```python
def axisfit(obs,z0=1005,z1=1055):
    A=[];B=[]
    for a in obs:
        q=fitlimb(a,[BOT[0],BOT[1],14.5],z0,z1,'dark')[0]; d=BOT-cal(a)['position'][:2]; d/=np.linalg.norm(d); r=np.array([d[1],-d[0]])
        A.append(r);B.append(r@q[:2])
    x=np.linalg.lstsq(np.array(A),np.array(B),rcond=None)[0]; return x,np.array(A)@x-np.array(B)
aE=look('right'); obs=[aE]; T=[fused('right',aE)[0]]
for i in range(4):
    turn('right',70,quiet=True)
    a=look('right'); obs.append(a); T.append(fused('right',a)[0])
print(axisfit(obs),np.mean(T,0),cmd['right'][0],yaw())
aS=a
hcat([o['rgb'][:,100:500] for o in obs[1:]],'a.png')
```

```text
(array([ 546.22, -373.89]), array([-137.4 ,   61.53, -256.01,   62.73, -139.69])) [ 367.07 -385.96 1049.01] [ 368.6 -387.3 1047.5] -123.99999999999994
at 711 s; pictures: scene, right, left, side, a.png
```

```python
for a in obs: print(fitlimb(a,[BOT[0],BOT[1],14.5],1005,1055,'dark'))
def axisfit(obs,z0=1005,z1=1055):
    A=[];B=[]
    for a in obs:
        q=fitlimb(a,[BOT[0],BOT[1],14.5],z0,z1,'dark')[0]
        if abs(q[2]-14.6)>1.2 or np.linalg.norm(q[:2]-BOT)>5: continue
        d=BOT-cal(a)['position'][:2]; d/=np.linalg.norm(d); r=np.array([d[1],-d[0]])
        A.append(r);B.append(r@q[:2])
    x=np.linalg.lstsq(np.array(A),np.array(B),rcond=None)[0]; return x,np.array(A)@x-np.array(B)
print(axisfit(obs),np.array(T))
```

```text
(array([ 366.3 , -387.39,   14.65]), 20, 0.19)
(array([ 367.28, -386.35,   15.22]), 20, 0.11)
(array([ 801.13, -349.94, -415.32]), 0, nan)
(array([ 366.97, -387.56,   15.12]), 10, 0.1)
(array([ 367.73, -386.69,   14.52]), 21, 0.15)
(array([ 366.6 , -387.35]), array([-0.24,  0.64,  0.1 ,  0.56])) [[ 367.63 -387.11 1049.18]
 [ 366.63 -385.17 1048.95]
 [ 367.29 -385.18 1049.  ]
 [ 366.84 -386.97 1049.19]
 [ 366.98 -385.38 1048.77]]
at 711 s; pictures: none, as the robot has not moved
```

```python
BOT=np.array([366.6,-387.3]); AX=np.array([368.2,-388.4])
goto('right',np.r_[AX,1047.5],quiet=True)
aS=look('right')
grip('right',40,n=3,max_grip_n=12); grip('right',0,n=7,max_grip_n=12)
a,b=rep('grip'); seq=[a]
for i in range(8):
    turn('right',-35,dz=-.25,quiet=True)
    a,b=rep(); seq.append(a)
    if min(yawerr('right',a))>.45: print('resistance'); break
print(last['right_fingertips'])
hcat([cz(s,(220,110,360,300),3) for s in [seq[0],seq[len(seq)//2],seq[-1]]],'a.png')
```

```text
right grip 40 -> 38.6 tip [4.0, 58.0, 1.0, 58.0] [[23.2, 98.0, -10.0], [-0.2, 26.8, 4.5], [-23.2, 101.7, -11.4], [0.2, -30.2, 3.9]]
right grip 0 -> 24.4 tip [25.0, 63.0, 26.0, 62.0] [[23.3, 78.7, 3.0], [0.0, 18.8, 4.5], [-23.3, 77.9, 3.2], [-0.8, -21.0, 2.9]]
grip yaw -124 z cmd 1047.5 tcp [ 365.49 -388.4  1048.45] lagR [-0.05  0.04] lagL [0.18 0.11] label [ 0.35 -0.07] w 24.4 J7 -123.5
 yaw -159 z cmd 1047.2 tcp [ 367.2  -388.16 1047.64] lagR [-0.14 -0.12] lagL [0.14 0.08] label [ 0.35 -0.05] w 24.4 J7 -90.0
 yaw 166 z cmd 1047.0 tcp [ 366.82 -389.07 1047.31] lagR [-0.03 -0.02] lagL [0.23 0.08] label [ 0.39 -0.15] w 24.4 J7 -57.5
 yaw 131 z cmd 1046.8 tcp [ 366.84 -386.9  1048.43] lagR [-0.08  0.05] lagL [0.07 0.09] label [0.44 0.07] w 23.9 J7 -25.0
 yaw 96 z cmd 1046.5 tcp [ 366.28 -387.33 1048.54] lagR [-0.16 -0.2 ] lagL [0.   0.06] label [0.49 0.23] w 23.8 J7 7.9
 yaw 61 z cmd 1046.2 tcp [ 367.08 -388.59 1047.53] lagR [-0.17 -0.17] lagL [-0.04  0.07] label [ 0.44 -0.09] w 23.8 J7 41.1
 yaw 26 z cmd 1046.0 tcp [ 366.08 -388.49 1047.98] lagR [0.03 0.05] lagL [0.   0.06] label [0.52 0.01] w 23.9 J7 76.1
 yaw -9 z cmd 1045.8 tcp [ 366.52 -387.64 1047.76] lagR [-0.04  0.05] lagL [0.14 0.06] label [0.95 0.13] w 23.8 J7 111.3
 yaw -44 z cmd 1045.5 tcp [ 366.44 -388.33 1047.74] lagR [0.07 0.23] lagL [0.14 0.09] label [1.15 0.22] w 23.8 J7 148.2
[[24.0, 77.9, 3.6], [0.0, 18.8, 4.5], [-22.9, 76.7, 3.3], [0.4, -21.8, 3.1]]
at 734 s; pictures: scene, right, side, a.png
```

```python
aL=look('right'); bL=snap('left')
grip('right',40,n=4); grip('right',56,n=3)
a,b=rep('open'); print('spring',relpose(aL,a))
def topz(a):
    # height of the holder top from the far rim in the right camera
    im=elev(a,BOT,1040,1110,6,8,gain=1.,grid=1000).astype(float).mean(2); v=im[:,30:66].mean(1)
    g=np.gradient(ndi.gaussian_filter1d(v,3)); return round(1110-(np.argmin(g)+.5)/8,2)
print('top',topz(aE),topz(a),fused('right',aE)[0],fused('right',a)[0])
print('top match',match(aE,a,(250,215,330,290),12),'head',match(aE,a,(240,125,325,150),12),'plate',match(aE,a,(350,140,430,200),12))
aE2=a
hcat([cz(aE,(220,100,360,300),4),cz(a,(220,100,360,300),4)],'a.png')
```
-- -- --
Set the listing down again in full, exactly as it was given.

```python
def axisfit(obs,z0=1005,z1=1055):
    A=[];B=[]
    for a in obs:
        q=fitlimb(a,[BOT[0],BOT[1],14.5],z0,z1,'dark')[0]; d=BOT-cal(a)['position'][:2]; d/=np.linalg.norm(d); r=np.array([d[1],-d[0]])
        A.append(r);B.append(r@q[:2])
    x=np.linalg.lstsq(np.array(A),np.array(B),rcond=None)[0]; return x,np.array(A)@x-np.array(B)
aE=look('right'); obs=[aE]; T=[fused('right',aE)[0]]
for i in range(4):
    turn('right',70,quiet=True)
    a=look('right'); obs.append(a); T.append(fused('right',a)[0])
print(axisfit(obs),np.mean(T,0),cmd['right'][0],yaw())
aS=a
hcat([o['rgb'][:,100:500] for o in obs[1:]],'a.png')
```

```text
(array([ 546.22, -373.89]), array([-137.4 ,   61.53, -256.01,   62.73, -139.69])) [ 367.07 -385.96 1049.01] [ 368.6 -387.3 1047.5] -123.99999999999994
at 711 s; pictures: scene, right, left, side, a.png
```

```python
for a in obs: print(fitlimb(a,[BOT[0],BOT[1],14.5],1005,1055,'dark'))
def axisfit(obs,z0=1005,z1=1055):
    A=[];B=[]
    for a in obs:
        q=fitlimb(a,[BOT[0],BOT[1],14.5],z0,z1,'dark')[0]
        if abs(q[2]-14.6)>1.2 or np.linalg.norm(q[:2]-BOT)>5: continue
        d=BOT-cal(a)['position'][:2]; d/=np.linalg.norm(d); r=np.array([d[1],-d[0]])
        A.append(r);B.append(r@q[:2])
    x=np.linalg.lstsq(np.array(A),np.array(B),rcond=None)[0]; return x,np.array(A)@x-np.array(B)
print(axisfit(obs),np.array(T))
```

```text
(array([ 366.3 , -387.39,   14.65]), 20, 0.19)
(array([ 367.28, -386.35,   15.22]), 20, 0.11)
(array([ 801.13, -349.94, -415.32]), 0, nan)
(array([ 366.97, -387.56,   15.12]), 10, 0.1)
(array([ 367.73, -386.69,   14.52]), 21, 0.15)
(array([ 366.6 , -387.35]), array([-0.24,  0.64,  0.1 ,  0.56])) [[ 367.63 -387.11 1049.18]
 [ 366.63 -385.17 1048.95]
 [ 367.29 -385.18 1049.  ]
 [ 366.84 -386.97 1049.19]
 [ 366.98 -385.38 1048.77]]
at 711 s; pictures: none, as the robot has not moved
```

```python
BOT=np.array([366.6,-387.3]); AX=np.array([368.2,-388.4])
goto('right',np.r_[AX,1047.5],quiet=True)
aS=look('right')
grip('right',40,n=3,max_grip_n=12); grip('right',0,n=7,max_grip_n=12)
a,b=rep('grip'); seq=[a]
for i in range(8):
    turn('right',-35,dz=-.25,quiet=True)
    a,b=rep(); seq.append(a)
    if min(yawerr('right',a))>.45: print('resistance'); break
print(last['right_fingertips'])
hcat([cz(s,(220,110,360,300),3) for s in [seq[0],seq[len(seq)//2],seq[-1]]],'a.png')
```

```text
right grip 40 -> 38.6 tip [4.0, 58.0, 1.0, 58.0] [[23.2, 98.0, -10.0], [-0.2, 26.8, 4.5], [-23.2, 101.7, -11.4], [0.2, -30.2, 3.9]]
right grip 0 -> 24.4 tip [25.0, 63.0, 26.0, 62.0] [[23.3, 78.7, 3.0], [0.0, 18.8, 4.5], [-23.3, 77.9, 3.2], [-0.8, -21.0, 2.9]]
grip yaw -124 z cmd 1047.5 tcp [ 365.49 -388.4  1048.45] lagR [-0.05  0.04] lagL [0.18 0.11] label [ 0.35 -0.07] w 24.4 J7 -123.5
 yaw -159 z cmd 1047.2 tcp [ 367.2  -388.16 1047.64] lagR [-0.14 -0.12] lagL [0.14 0.08] label [ 0.35 -0.05] w 24.4 J7 -90.0
 yaw 166 z cmd 1047.0 tcp [ 366.82 -389.07 1047.31] lagR [-0.03 -0.02] lagL [0.23 0.08] label [ 0.39 -0.15] w 24.4 J7 -57.5
 yaw 131 z cmd 1046.8 tcp [ 366.84 -386.9  1048.43] lagR [-0.08  0.05] lagL [0.07 0.09] label [0.44 0.07] w 23.9 J7 -25.0
 yaw 96 z cmd 1046.5 tcp [ 366.28 -387.33 1048.54] lagR [-0.16 -0.2 ] lagL [0.   0.06] label [0.49 0.23] w 23.8 J7 7.9
 yaw 61 z cmd 1046.2 tcp [ 367.08 -388.59 1047.53] lagR [-0.17 -0.17] lagL [-0.04  0.07] label [ 0.44 -0.09] w 23.8 J7 41.1
 yaw 26 z cmd 1046.0 tcp [ 366.08 -388.49 1047.98] lagR [0.03 0.05] lagL [0.   0.06] label [0.52 0.01] w 23.9 J7 76.1
 yaw -9 z cmd 1045.8 tcp [ 366.52 -387.64 1047.76] lagR [-0.04  0.05] lagL [0.14 0.06] label [0.95 0.13] w 23.8 J7 111.3
 yaw -44 z cmd 1045.5 tcp [ 366.44 -388.33 1047.74] lagR [0.07 0.23] lagL [0.14 0.09] label [1.15 0.22] w 23.8 J7 148.2
[[24.0, 77.9, 3.6], [0.0, 18.8, 4.5], [-22.9, 76.7, 3.3], [0.4, -21.8, 3.1]]
at 734 s; pictures: scene, right, side, a.png
```

```python
aL=look('right'); bL=snap('left')
grip('right',40,n=4); grip('right',56,n=3)
a,b=rep('open'); print('spring',relpose(aL,a))
def topz(a):
    # height of the holder top from the far rim in the right camera
    im=elev(a,BOT,1040,1110,6,8,gain=1.,grid=1000).astype(float).mean(2); v=im[:,30:66].mean(1)
    g=np.gradient(ndi.gaussian_filter1d(v,3)); return round(1110-(np.argmin(g)+.5)/8,2)
print('top',topz(aE),topz(a),fused('right',aE)[0],fused('right',a)[0])
print('top match',match(aE,a,(250,215,330,290),12),'head',match(aE,a,(240,125,325,150),12),'plate',match(aE,a,(350,140,430,200),12))
aE2=a
hcat([cz(aE,(220,100,360,300),4),cz(a,(220,100,360,300),4)],'a.png')
```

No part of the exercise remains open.